SAO PAULO: Brazilian food giant BRF SA (BRFS3.SA) expects China and Europe to lift bans on chicken imports within days or weeks, as the country regains international confidence after containing a bird flu outbreak earlier this year. The resumption of sales to these critical markets could ease excess inventory pressures and reinforce Brazil’s standing as the world’s leading poultry exporter.
Brazil confirmed its first case of avian influenza in a commercial chicken breeder farm in May, prompting a wave of temporary trade restrictions from major buyers, including China and the European Union. However, after swift government action and stringent control measures, Brazil was officially declared free of highly pathogenic avian influenza (HPAI) in June, paving the way for the gradual reopening of export markets.
Inventories pile up, but relief in sight
During a conference call on BRF’s second-quarter results, CEO Miguel Gularte acknowledged that food inventories had climbed above “desirable levels” due to export restrictions.

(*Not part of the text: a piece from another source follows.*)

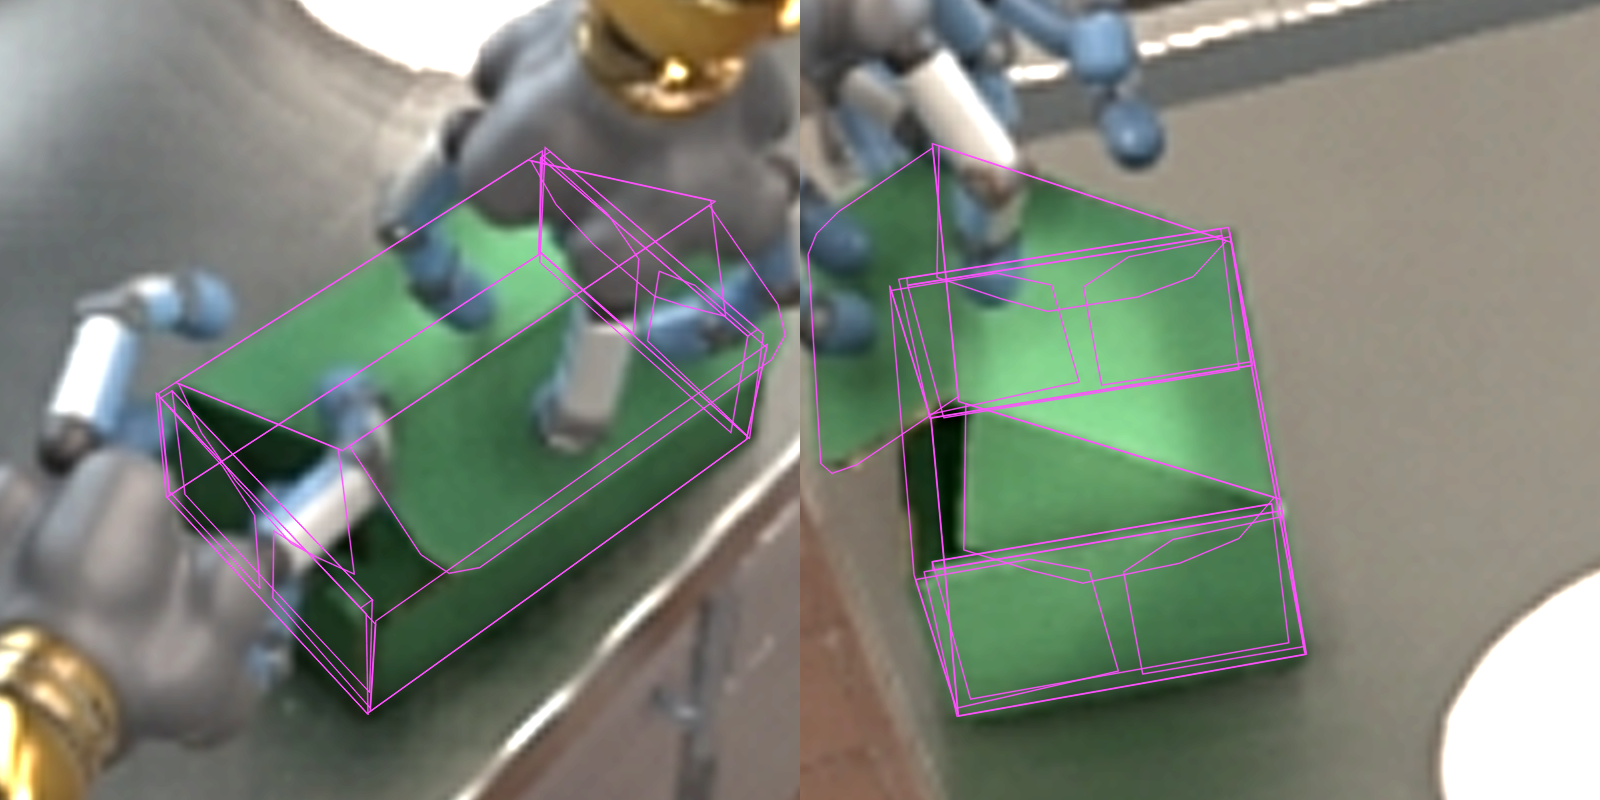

“As those two markets reopen we will return to inventory levels closer to zero,” Gularte told analysts. “It is our philosophy not to keep inventories without sales.”

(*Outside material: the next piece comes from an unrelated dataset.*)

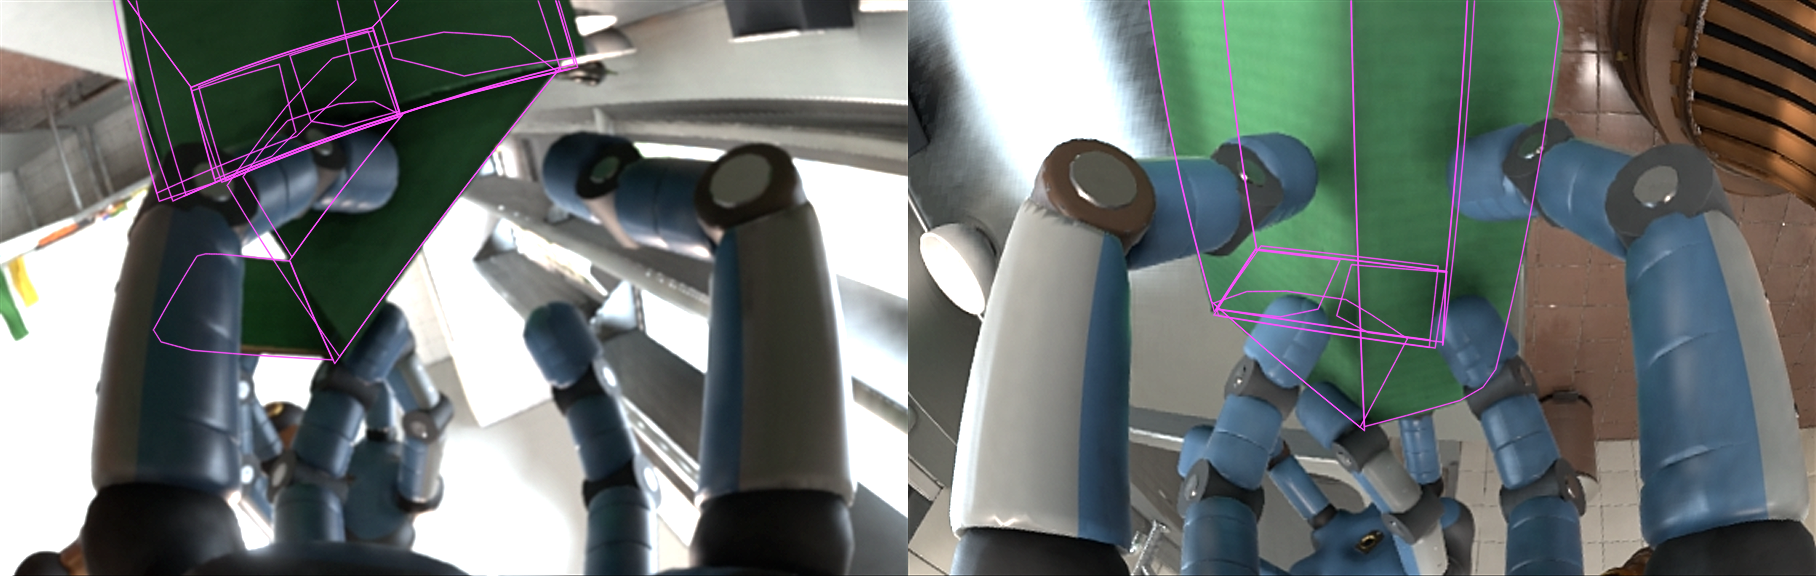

BRF, one of the world’s largest poultry processors, emphasized that China and Europe remain “extremely important” markets for the company’s global strategy. Earlier this week, both Saudi Arabia and Chile officially resumed purchases, giving further momentum to Brazil’s poultry trade recovery.
Redirecting exports and managing losses
While awaiting the reopening of China, BRF diverted some chicken cuts originally destined for the Asian market to other destinations. Even so, the company reported a 5% drop in poultry exports in Q2, compared with a broader 15% decline in Brazilian poultry shipments overall.
Analysts say BRF managed the crisis better than expected. Goldman Sachs noted that BRF’s performance was “surprisingly positive” despite the bird flu challenges, while Genial Investimentos highlighted that the company’s EBITDA and margins exceeded market expectations.
Outlook: Lower grain prices to boost margins
Looking ahead, BRF is optimistic about the remainder of 2025, as easing grain prices – particularly corn – are expected to significantly reduce production costs. Management forecasts that lower feed prices will expand margins in Q3 and Q4, potentially setting up a strong rebound year for the poultry processor.
On Friday, BRF’s shares rose nearly 4% in Sao Paulo trading, reflecting growing investor confidence in the company’s resilience and global market outlook.
Brazil’s poultry powerhouse
The developments underscore Brazil’s dominance in global poultry exports, with BRF at the forefront of supplying halal markets in the Middle East, high-demand consumers in Asia, and premium buyers in Europe. With trade restrictions easing, analysts expect Brazilian poultry exports to regain momentum in the second half of the year.